Effects of Ethylene on Secondary Xylem Formation in Arabidopsis thaliana

Ethylene has myriad roles as a plant hormone, ranging from senescence and defending against pathogen attacks to fruit ripening and interactions with other hormones. It has been shown to increase cambial activity in poplar, but the effect on wood formation in Arabidopsis hypocotyl has not previously been studied. The Auxin-Regulated Gene involved in Organ Size (ARGOS), which increases organ size by lengthening the time for cell division, was found to be upregulated by ethylene.

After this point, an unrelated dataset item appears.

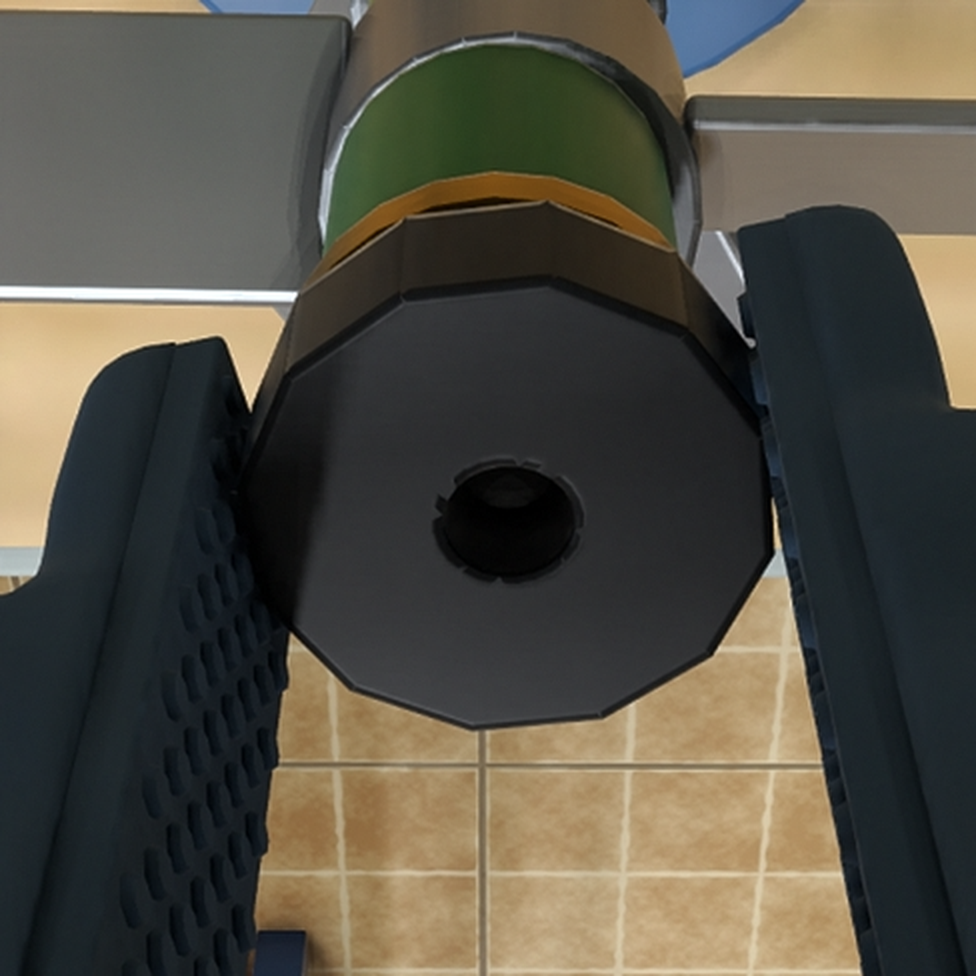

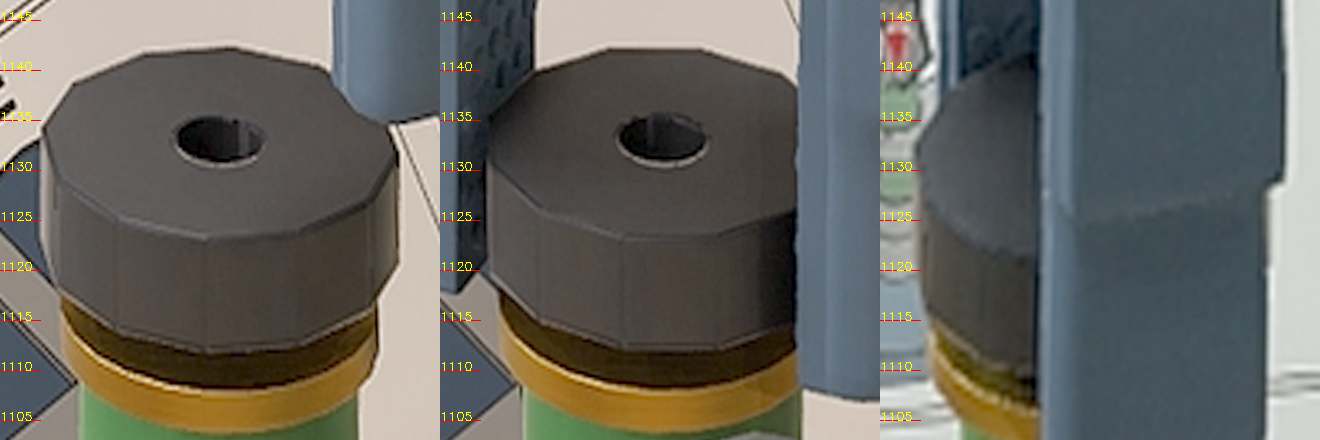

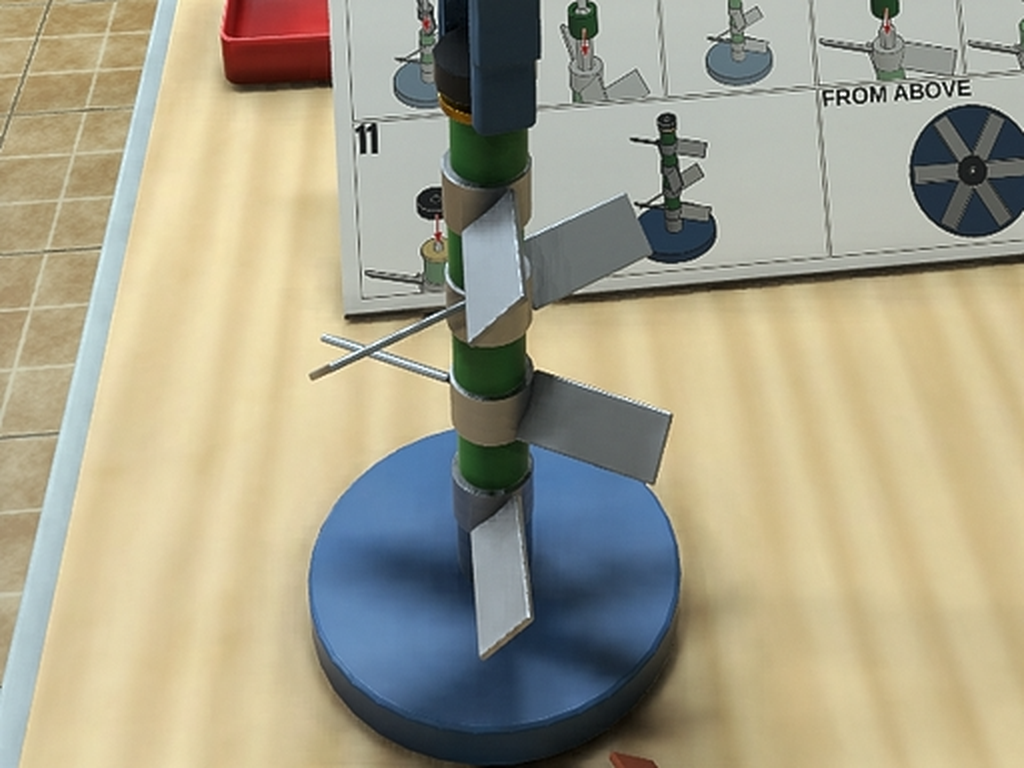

We tested the effect of ethylene treatment at 10 and 100 µM ACC on three genotypes of Arabidopsis, Col0 (wild-type), an ARGOS deficient mutant (argos), and ein3-1, an ethylene insensitive mutant. ARGOS expression analysis with qPCR indicated that ACC does induce ARGOS and ARGOS-LIKE (ARL) in the hypocotyl. As seen in poplar, ethylene also decreases stem elongation.Histochemical staining, showed that ethylene changes the way secondary xylem lignifies, causing gaps in lignification around the outer edge of secondary xylem. Our results also implied that ethylene treatment changes the proportion of secondary to total xylem, resulting in less secondary, whereas in poplar, ethylene treatment caused an increase.